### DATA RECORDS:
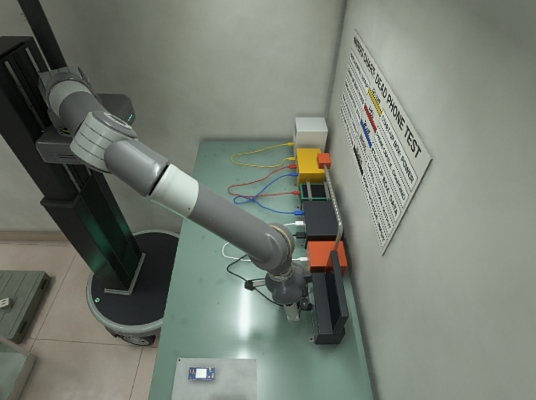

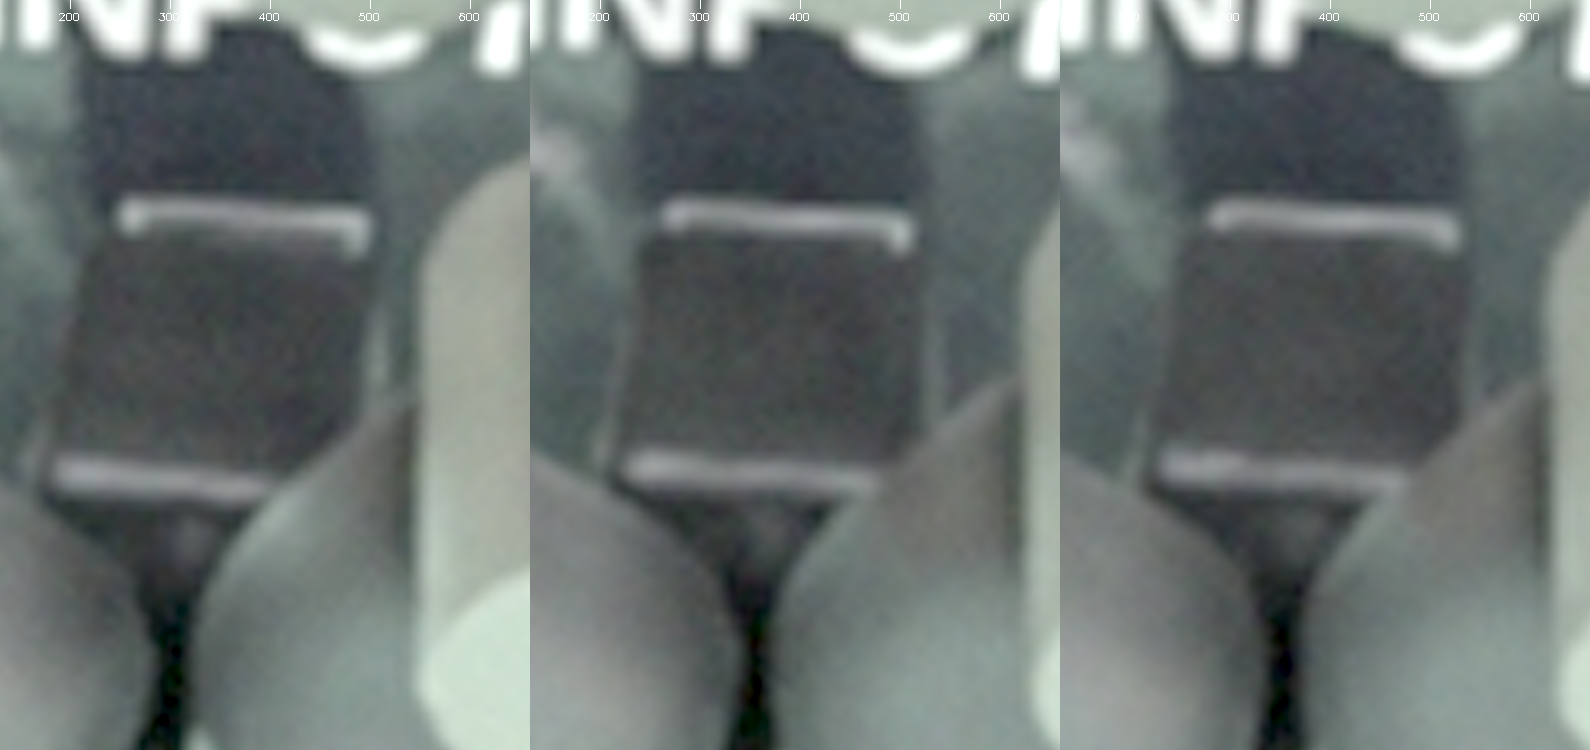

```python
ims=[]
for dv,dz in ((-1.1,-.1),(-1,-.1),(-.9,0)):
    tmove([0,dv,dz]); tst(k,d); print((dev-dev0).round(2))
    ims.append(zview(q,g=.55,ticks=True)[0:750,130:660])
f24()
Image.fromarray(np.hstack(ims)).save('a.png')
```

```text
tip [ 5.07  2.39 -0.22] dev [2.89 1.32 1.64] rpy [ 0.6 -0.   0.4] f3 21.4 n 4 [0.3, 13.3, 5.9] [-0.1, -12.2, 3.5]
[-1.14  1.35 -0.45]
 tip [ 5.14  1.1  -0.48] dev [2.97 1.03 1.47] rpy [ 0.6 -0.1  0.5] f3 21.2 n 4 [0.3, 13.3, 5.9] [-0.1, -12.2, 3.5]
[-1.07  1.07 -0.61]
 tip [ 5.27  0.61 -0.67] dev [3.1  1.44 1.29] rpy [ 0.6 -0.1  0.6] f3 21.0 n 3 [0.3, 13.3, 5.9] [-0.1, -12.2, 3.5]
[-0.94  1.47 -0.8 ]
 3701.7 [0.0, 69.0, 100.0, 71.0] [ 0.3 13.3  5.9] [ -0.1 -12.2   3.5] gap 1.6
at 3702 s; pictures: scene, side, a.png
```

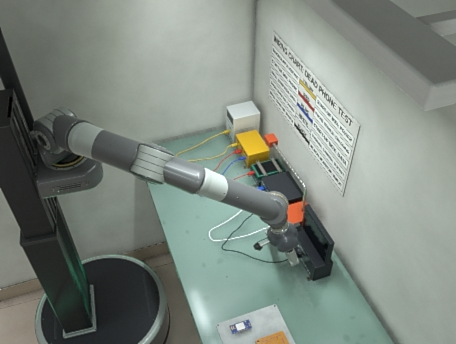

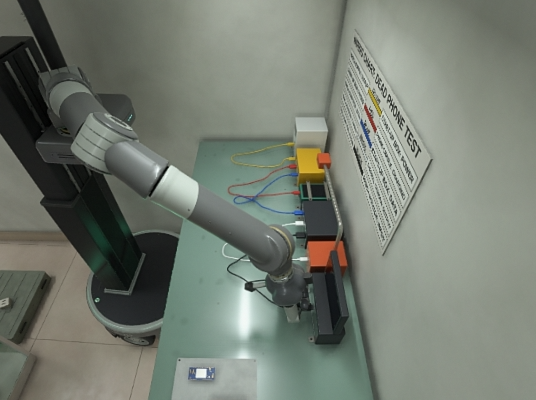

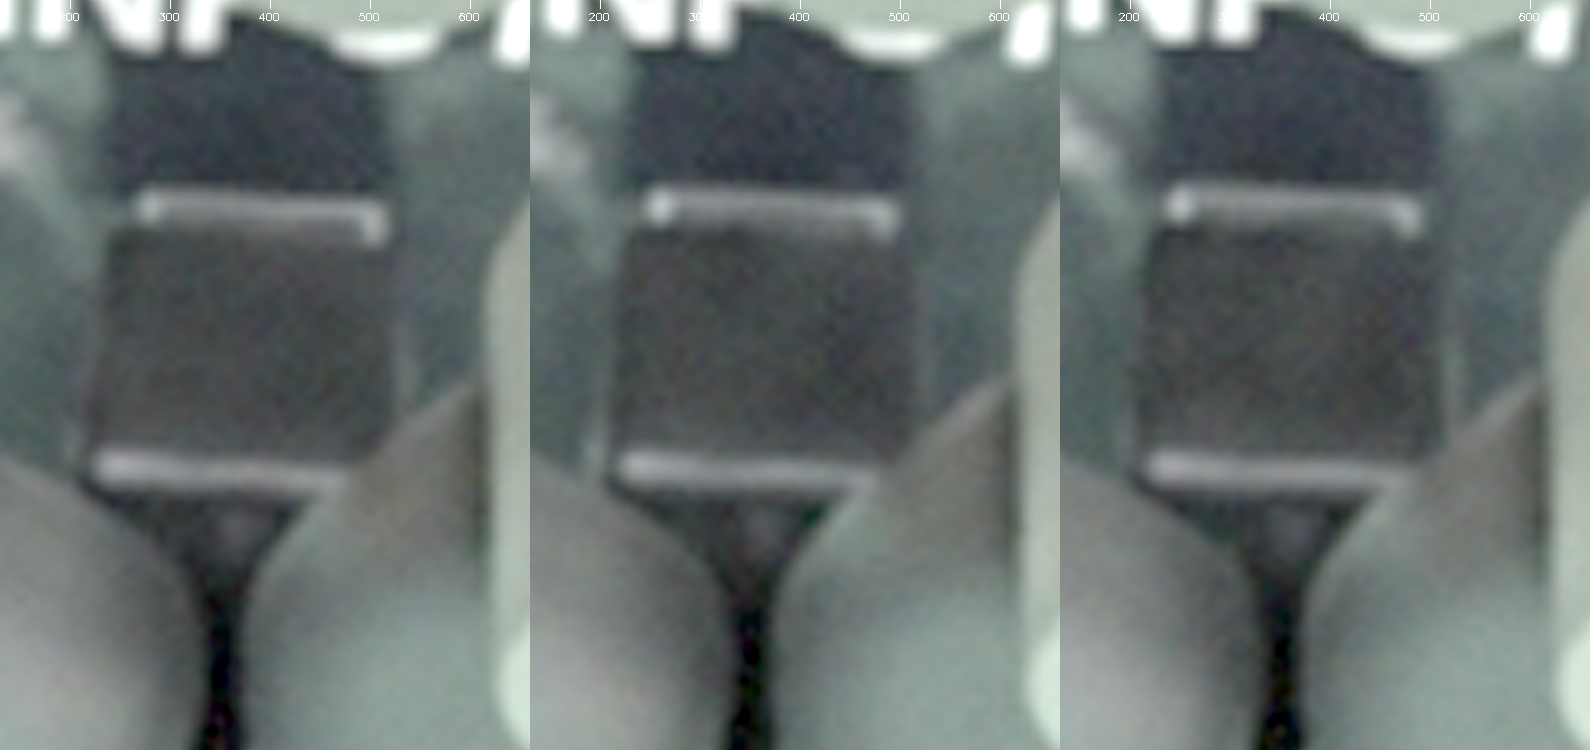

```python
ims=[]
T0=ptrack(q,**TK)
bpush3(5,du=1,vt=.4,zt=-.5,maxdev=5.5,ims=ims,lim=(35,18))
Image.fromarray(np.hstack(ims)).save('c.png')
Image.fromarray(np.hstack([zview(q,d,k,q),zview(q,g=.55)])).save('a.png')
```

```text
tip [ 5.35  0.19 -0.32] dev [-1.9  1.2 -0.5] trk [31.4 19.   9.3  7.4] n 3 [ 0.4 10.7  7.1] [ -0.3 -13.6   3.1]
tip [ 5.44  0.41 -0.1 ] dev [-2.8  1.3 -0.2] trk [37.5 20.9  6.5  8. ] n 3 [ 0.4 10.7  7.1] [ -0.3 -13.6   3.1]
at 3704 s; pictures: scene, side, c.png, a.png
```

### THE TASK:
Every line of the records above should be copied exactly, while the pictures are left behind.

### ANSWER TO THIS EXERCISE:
```python
ims=[]
for dv,dz in ((-1.1,-.1),(-1,-.1),(-.9,0)):
    tmove([0,dv,dz]); tst(k,d); print((dev-dev0).round(2))
    ims.append(zview(q,g=.55,ticks=True)[0:750,130:660])
f24()
Image.fromarray(np.hstack(ims)).save('a.png')
```

```text
tip [ 5.07  2.39 -0.22] dev [2.89 1.32 1.64] rpy [ 0.6 -0.   0.4] f3 21.4 n 4 [0.3, 13.3, 5.9] [-0.1, -12.2, 3.5]
[-1.14  1.35 -0.45]
 tip [ 5.14  1.1  -0.48] dev [2.97 1.03 1.47] rpy [ 0.6 -0.1  0.5] f3 21.2 n 4 [0.3, 13.3, 5.9] [-0.1, -12.2, 3.5]
[-1.07  1.07 -0.61]
 tip [ 5.27  0.61 -0.67] dev [3.1  1.44 1.29] rpy [ 0.6 -0.1  0.6] f3 21.0 n 3 [0.3, 13.3, 5.9] [-0.1, -12.2, 3.5]
[-0.94  1.47 -0.8 ]
 3701.7 [0.0, 69.0, 100.0, 71.0] [ 0.3 13.3  5.9] [ -0.1 -12.2   3.5] gap 1.6
at 3702 s; pictures: scene, side, a.png
```




```python
ims=[]
T0=ptrack(q,**TK)
bpush3(5,du=1,vt=.4,zt=-.5,maxdev=5.5,ims=ims,lim=(35,18))
Image.fromarray(np.hstack(ims)).save('c.png')
Image.fromarray(np.hstack([zview(q,d,k,q),zview(q,g=.55)])).save('a.png')
```

```text
tip [ 5.35  0.19 -0.32] dev [-1.9  1.2 -0.5] trk [31.4 19.   9.3  7.4] n 3 [ 0.4 10.7  7.1] [ -0.3 -13.6   3.1]
tip [ 5.44  0.41 -0.1 ] dev [-2.8  1.3 -0.2] trk [37.5 20.9  6.5  8. ] n 3 [ 0.4 10.7  7.1] [ -0.3 -13.6   3.1]
at 3704 s; pictures: scene, side, c.png, a.png
```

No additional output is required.